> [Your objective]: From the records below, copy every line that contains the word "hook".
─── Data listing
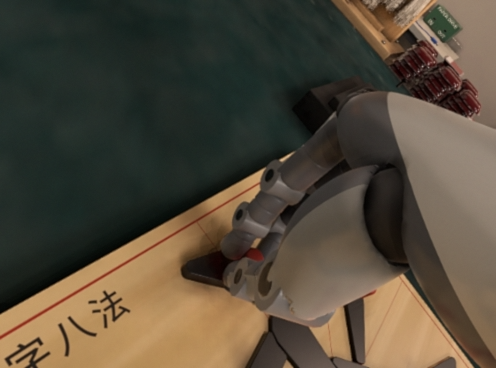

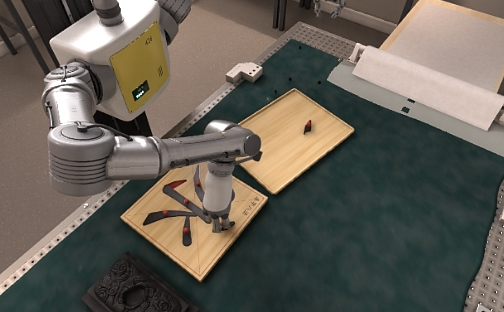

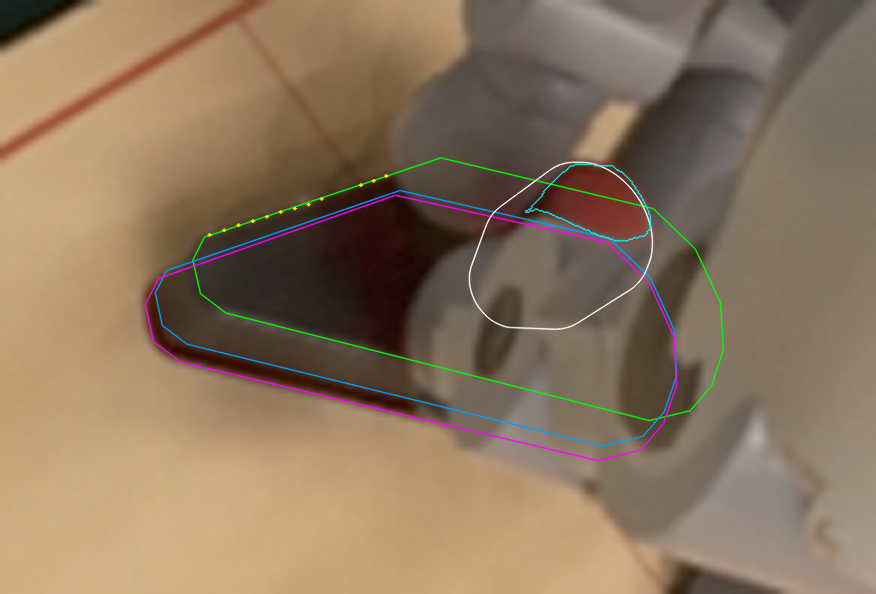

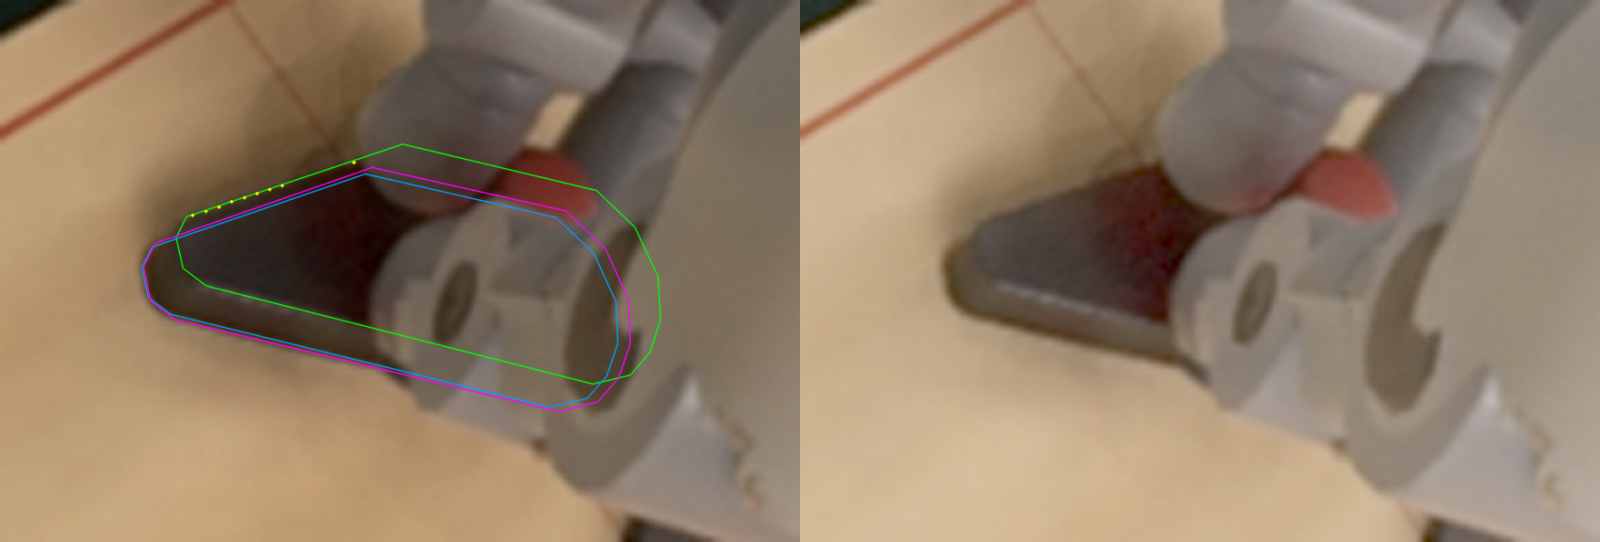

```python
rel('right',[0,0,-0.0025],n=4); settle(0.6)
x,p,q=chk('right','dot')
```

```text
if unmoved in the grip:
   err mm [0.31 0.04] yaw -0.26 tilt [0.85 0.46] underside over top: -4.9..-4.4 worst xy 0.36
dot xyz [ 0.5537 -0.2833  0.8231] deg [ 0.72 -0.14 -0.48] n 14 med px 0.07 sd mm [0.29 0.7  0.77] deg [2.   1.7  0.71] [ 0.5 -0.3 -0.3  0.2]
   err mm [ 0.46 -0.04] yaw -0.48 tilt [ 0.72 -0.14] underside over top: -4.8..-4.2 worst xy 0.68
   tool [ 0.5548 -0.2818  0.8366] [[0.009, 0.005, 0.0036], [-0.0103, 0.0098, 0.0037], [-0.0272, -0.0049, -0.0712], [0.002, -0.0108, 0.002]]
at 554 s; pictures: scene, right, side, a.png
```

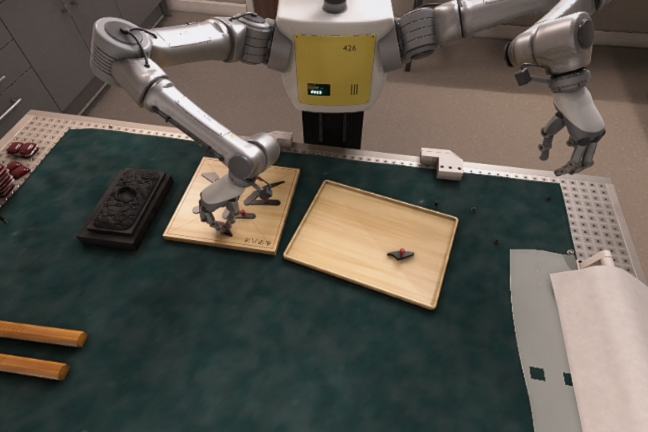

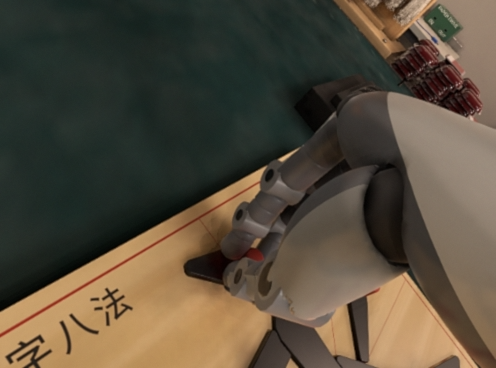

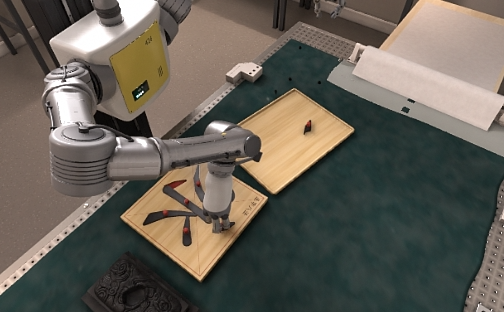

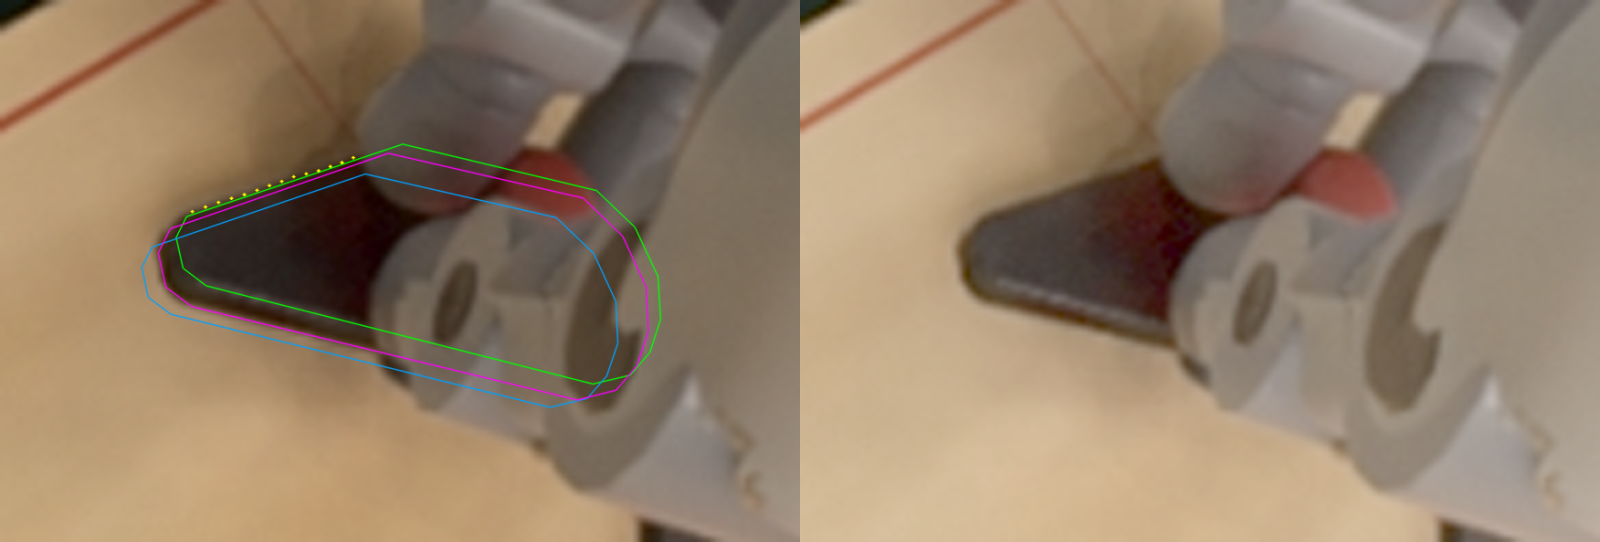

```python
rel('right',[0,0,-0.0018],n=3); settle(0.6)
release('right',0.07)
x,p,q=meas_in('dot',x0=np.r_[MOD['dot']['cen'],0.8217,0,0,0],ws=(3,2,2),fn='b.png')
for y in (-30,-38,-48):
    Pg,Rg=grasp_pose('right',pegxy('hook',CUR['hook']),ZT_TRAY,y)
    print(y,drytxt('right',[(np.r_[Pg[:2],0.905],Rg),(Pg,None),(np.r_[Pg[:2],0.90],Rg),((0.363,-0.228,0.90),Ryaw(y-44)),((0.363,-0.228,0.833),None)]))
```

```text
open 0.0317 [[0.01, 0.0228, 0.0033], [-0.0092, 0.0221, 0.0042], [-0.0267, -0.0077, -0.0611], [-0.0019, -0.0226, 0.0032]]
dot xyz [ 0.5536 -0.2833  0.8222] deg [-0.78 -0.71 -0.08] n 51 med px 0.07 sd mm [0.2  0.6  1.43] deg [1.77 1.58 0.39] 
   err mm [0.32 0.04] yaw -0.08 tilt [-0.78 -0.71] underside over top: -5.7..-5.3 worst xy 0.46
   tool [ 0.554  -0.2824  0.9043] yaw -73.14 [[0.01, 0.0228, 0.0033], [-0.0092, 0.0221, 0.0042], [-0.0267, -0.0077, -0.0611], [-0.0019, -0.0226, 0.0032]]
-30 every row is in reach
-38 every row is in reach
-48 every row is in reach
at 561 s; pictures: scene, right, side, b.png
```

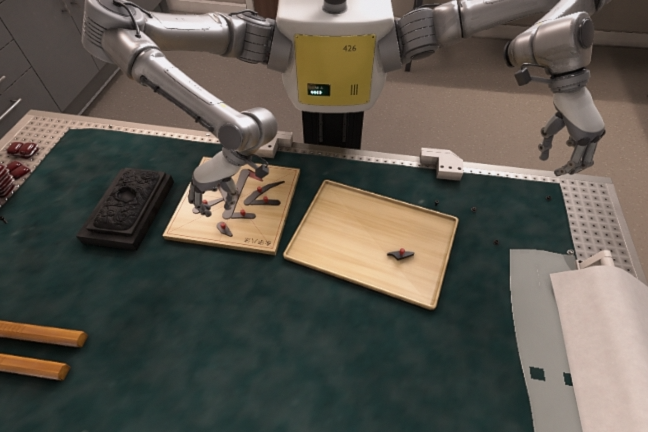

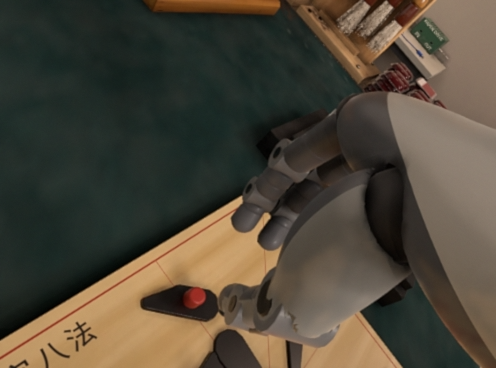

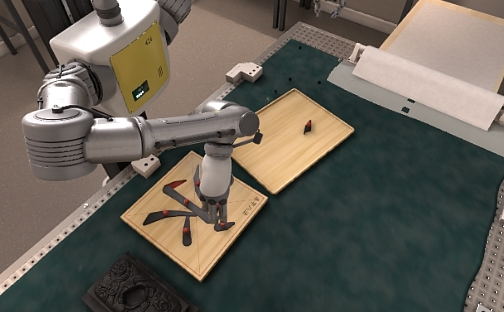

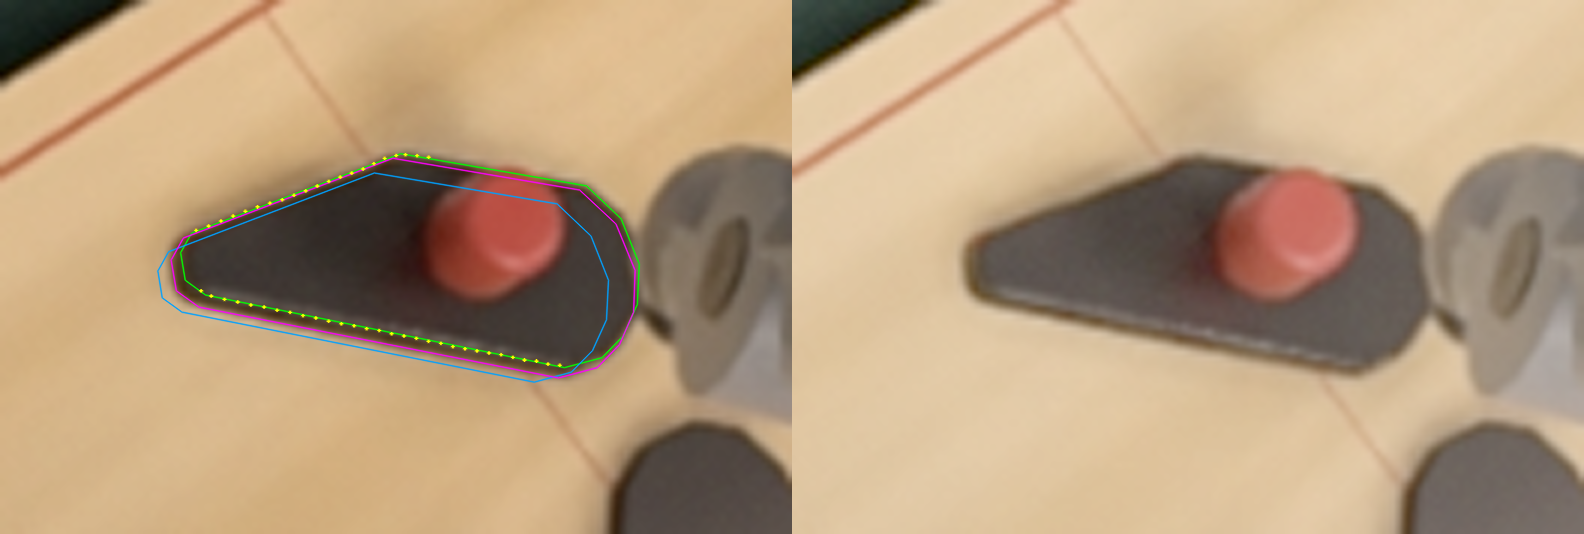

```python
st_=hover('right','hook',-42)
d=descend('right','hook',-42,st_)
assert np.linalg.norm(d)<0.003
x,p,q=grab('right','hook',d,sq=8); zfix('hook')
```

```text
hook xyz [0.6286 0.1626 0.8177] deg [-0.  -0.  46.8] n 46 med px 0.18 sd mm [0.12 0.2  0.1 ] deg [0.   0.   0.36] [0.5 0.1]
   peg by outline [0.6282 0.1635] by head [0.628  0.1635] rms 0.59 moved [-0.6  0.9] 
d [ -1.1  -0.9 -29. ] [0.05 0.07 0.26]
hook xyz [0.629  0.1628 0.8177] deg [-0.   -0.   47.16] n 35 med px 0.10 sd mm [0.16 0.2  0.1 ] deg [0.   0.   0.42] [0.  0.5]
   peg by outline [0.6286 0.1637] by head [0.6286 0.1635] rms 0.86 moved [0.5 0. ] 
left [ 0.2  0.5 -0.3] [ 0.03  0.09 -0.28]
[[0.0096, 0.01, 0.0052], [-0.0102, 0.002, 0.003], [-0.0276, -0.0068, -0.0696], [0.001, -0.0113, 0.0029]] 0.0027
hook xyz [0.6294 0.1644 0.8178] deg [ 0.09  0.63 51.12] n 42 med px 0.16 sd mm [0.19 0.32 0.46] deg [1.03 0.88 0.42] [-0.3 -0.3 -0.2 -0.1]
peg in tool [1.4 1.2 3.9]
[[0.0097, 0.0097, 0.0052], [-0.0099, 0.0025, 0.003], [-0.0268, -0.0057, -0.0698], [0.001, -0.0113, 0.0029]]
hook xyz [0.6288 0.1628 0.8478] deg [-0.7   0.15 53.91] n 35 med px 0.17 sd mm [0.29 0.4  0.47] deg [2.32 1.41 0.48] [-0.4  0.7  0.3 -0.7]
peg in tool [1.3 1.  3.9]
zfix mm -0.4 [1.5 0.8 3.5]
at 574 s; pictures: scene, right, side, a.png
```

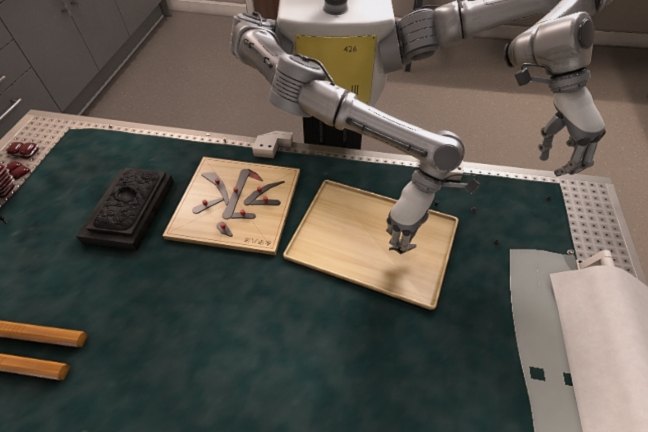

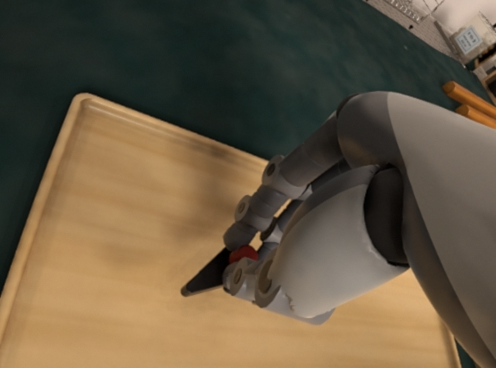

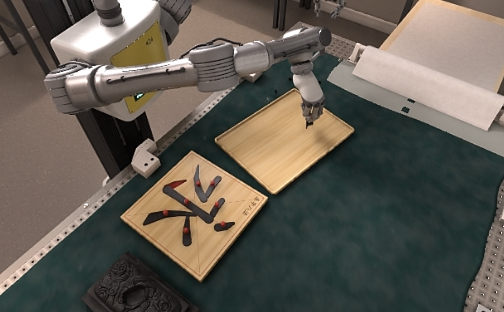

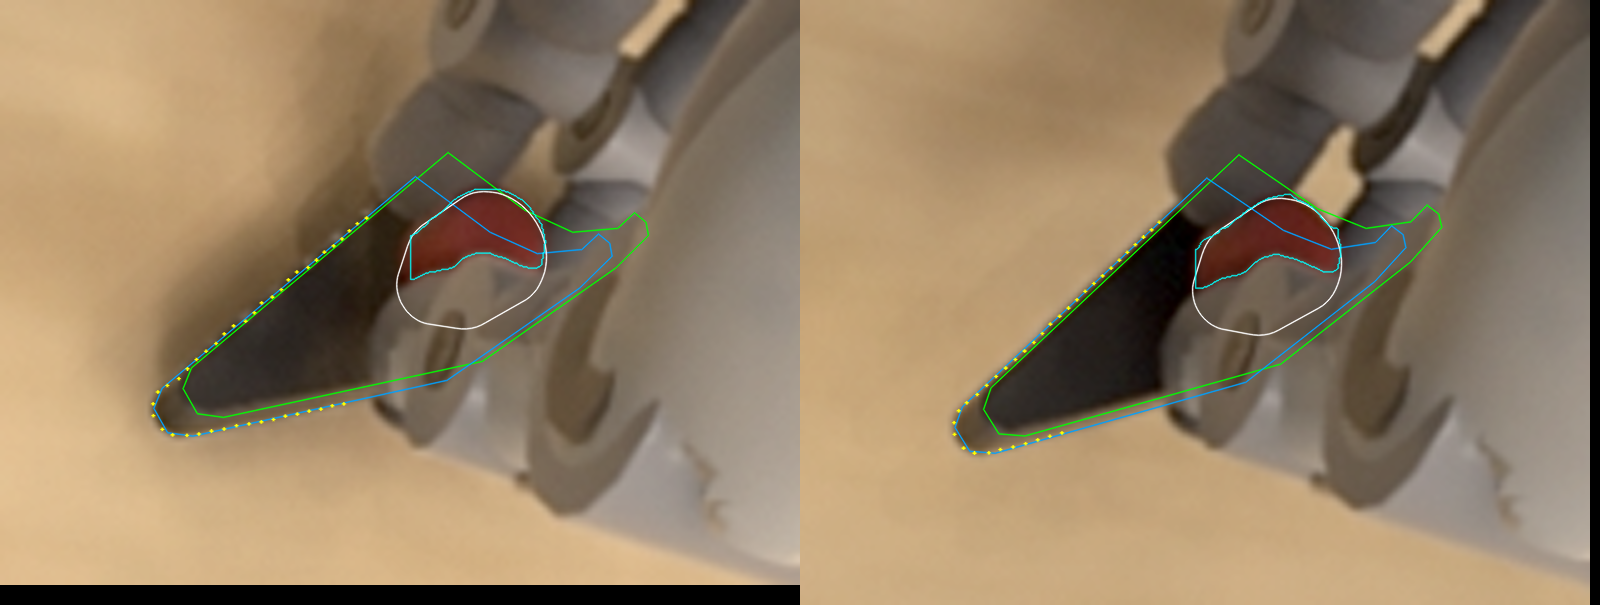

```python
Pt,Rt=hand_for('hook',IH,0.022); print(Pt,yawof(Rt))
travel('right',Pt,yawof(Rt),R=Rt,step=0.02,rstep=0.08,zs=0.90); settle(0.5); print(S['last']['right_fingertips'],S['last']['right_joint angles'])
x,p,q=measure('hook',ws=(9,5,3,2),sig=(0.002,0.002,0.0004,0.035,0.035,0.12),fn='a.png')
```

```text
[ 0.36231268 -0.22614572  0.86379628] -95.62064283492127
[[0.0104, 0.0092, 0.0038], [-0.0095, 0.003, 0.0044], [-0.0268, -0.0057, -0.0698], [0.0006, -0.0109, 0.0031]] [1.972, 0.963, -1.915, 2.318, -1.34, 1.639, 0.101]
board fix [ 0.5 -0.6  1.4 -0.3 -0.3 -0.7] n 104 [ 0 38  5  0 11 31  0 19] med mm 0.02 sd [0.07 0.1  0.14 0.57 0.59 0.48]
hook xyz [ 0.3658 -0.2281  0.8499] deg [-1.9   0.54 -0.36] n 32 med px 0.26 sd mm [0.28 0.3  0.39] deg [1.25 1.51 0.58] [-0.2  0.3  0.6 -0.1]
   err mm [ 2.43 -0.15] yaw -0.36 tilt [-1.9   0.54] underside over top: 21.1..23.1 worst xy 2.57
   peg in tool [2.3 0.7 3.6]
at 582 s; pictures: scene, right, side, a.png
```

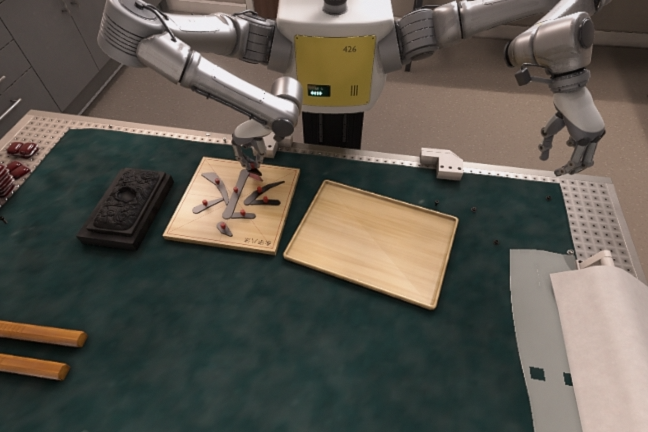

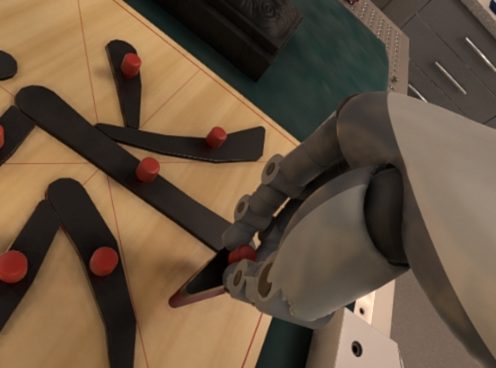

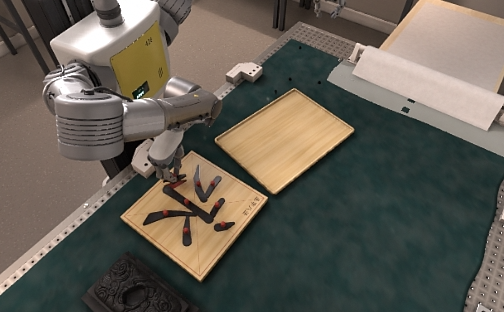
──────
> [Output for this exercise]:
    Pg,Rg=grasp_pose('right',pegxy('hook',CUR['hook']),ZT_TRAY,y)
st_=hover('right','hook',-42)
d=descend('right','hook',-42,st_)
x,p,q=grab('right','hook',d,sq=8); zfix('hook')
hook xyz [0.6286 0.1626 0.8177] deg [-0.  -0.  46.8] n 46 med px 0.18 sd mm [0.12 0.2  0.1 ] deg [0.   0.   0.36] [0.5 0.1]
hook xyz [0.629  0.1628 0.8177] deg [-0.   -0.   47.16] n 35 med px 0.10 sd mm [0.16 0.2  0.1 ] deg [0.   0.   0.42] [0.  0.5]
hook xyz [0.6294 0.1644 0.8178] deg [ 0.09  0.63 51.12] n 42 med px 0.16 sd mm [0.19 0.32 0.46] deg [1.03 0.88 0.42] [-0.3 -0.3 -0.2 -0.1]
hook xyz [0.6288 0.1628 0.8478] deg [-0.7   0.15 53.91] n 35 med px 0.17 sd mm [0.29 0.4  0.47] deg [2.32 1.41 0.48] [-0.4  0.7  0.3 -0.7]
Pt,Rt=hand_for('hook',IH,0.022); print(Pt,yawof(Rt))
x,p,q=measure('hook',ws=(9,5,3,2),sig=(0.002,0.002,0.0004,0.035,0.035,0.12),fn='a.png')
hook xyz [ 0.3658 -0.2281  0.8499] deg [-1.9   0.54 -0.36] n 32 med px 0.26 sd mm [0.28 0.3  0.39] deg [1.25 1.51 0.58] [-0.2  0.3  0.6 -0.1]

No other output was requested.